I've been telling myself that I needed to start doing yoga again for various reasons. It calms me and keeps me centered. It keeps me strong and loose in ways running cannot, and it prevents injury in ways that running definitely cannot.
I've been telling myself this since February. So I finally rolled out the yoga mat THIS week and started myself down that road once again. Please note....I did not wait until January 1st. I wish I had done it 2 months ago when I started tapering for Ironman Florida. But I did it this week.

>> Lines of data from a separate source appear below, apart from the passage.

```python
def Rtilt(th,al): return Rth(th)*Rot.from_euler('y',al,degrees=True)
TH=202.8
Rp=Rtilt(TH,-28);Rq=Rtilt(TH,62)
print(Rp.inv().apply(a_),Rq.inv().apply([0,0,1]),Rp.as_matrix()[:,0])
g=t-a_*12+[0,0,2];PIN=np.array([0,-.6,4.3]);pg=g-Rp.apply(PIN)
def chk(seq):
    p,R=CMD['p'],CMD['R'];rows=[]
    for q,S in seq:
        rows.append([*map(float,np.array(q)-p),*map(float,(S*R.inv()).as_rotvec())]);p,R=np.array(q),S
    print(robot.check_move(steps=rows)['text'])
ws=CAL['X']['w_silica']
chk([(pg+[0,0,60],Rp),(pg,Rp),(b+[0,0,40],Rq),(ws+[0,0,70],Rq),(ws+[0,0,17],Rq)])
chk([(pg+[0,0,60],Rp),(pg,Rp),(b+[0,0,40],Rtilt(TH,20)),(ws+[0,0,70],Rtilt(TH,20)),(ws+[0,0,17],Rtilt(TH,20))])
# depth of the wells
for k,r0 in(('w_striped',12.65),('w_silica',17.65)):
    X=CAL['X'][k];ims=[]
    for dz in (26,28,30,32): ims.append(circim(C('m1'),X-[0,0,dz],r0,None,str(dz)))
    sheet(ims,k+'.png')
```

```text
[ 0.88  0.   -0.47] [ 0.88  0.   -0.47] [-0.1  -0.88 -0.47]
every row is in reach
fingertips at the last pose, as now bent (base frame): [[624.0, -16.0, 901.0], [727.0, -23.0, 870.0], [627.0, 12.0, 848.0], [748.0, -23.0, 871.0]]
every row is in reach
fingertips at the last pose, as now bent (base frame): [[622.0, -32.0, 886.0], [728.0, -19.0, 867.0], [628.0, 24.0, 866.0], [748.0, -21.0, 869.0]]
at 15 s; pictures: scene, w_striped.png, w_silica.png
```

If there's something you wish you were doing or something you want to change about your life...resolve to do it today. If you do it tomorrow, do not do it because that's what the bandwagon is doing, but because you recognize that every day of the calendar year holds the same promise and opportunity as the next. Remember that.
When the resolutions you make today fade from memory, successful or not, never forget to reengage that part of yourself that makes the bold choices, the part that strives to be better. Don't let that part of you lay dormant all year while you spin along in your metaphorical hamster wheel of routine and habit. If you do make a once a year resolution, resolve to revisit your goals on a regular basis.
Finding serenity at Wyco |
This all starts now. It starts every day. It starts every moment I can remind myself that this is who I want to be and what I want to do with my limited time in this wonderfully complex sack of organic material I call my body.
Be good to yourselves.
And...you know....kill the motherfucking bear.